Interests change over time, and I lost track of what was going on in the wrestling world.
Many years later, not long after I got into my current line of work, I was home one Saturday night, and was preparing to watch Saturday Night Live. What I got was Saturday Night Main Event, so I spent the next 90 minutes watching the likes of Hulk Hogan, Paul “Mr. Wonderful” Orndorff, André the Giant and “Rowdy” Roddy Piper, among others, go at it. It was silly, but very entertaining.
So in my late 20s, I became interested in professional wrestling again, as did much of the Western World.
A subsequent Saturday Night Main Event included coverage off a wrestler named Uncle Elmer getting married in the ring (in due time, Beth insisted on a church). I giggled steadily through the whole thing.

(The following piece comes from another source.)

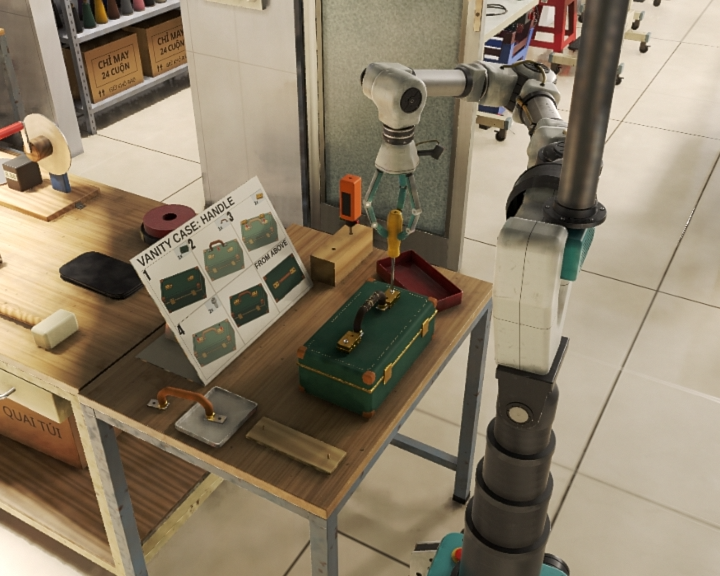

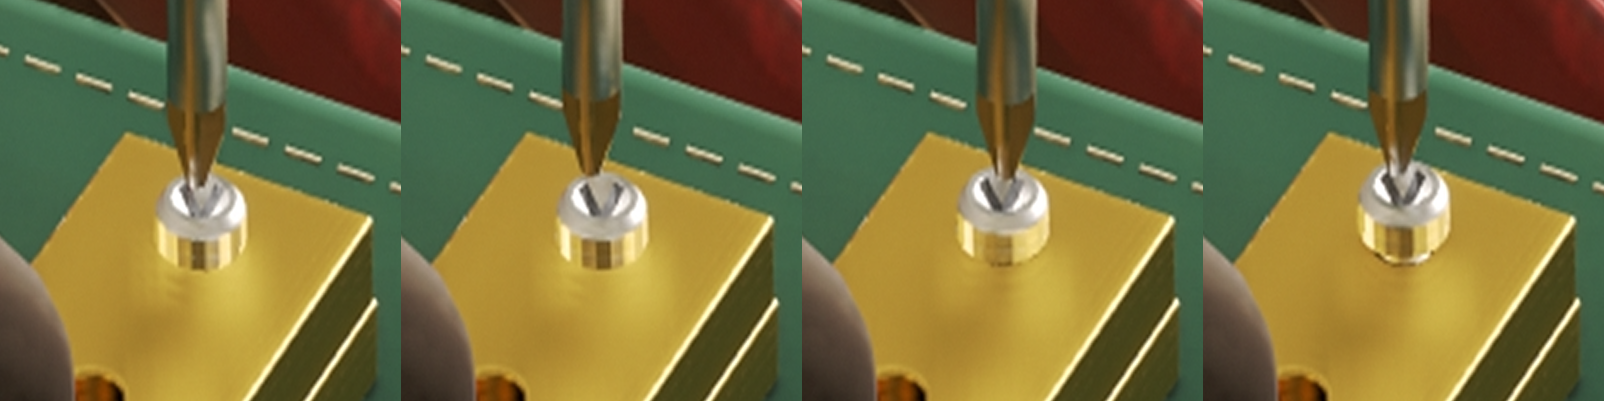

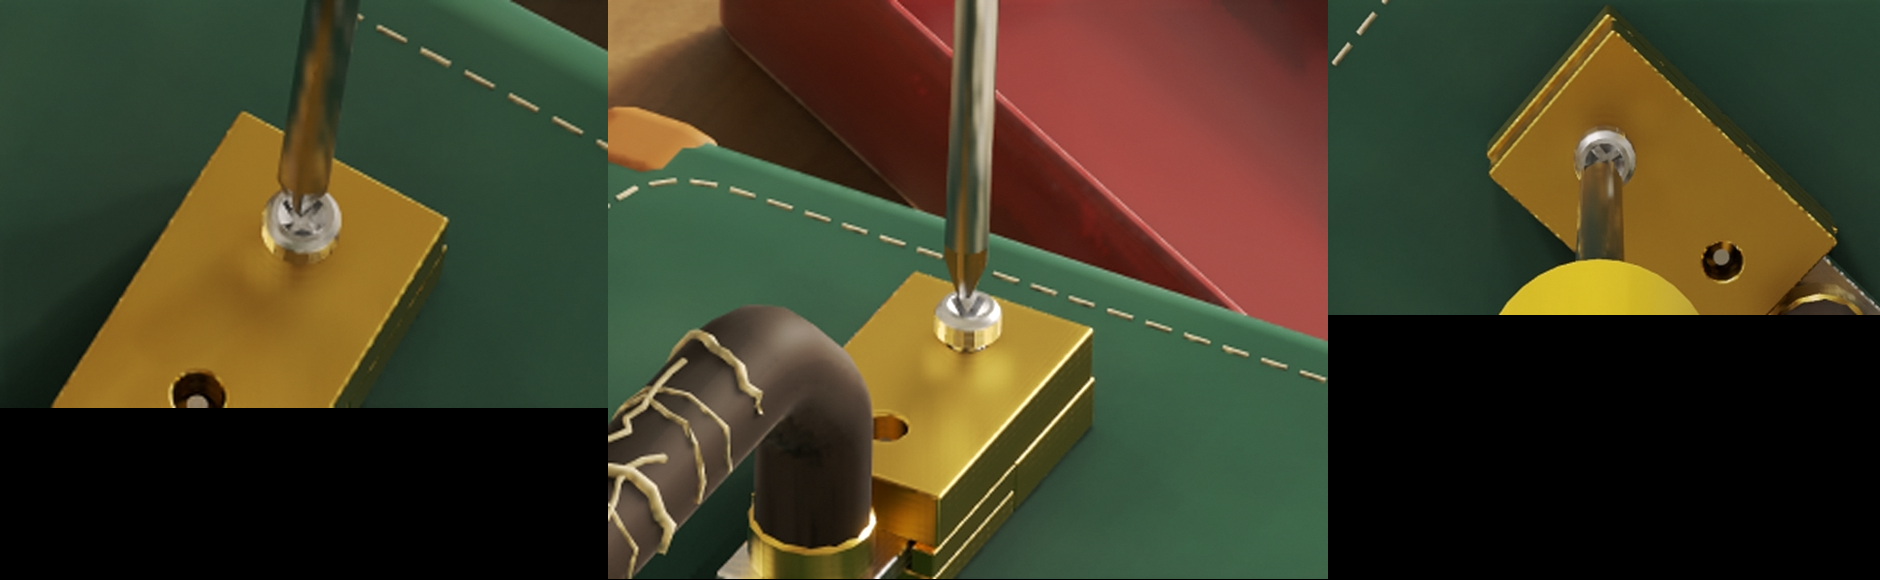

I was not laughing out loud. It was the steady chuckle of a man who was thoroughly amused by the absolute silliness he was seeing on TV. I have watched many funny movies and TV shows over the years, but in terms of sustained amusement, I’m hard pressed to remember a more entertaining couple of minutes that I have ever spent.
I followed the whole thing for a couple of years, catching up on events every Saturday I could get off.
There are some people who follow soap operas religiously. Beth and her late mother used to swap tapes of General Hospital, and Beth used to confine her binge watching to evenings when I had to work. For me, in the days before we were married, I considered professional wrestling to be something of a soap opera. It was a question of who was whose buddy, or enemy, that particular week.
I started losing interest when the various scenarios started insulting even my intelligence.
There are occasions these days when I’m channel hoping and I might come upon professional wrestling. I might even watch a couple of minutes of the foolishness, and then quickly get bored. I simply can’t be bothered with it any more.
That doesn’t mean there’s not some entertainment value to it all. In the days that followed last Thursday’s offering, I mentioned to a couple of people what had gone on at the Fair, and some of them asked me what it was like.
“Stupid, but entertaining,” was the usual reply.
As is often the case, when it comes to professional wrestling, there are a sizeable number of people who want it, and there is a sufficient supply of people willing and ready to provide it. It all works out.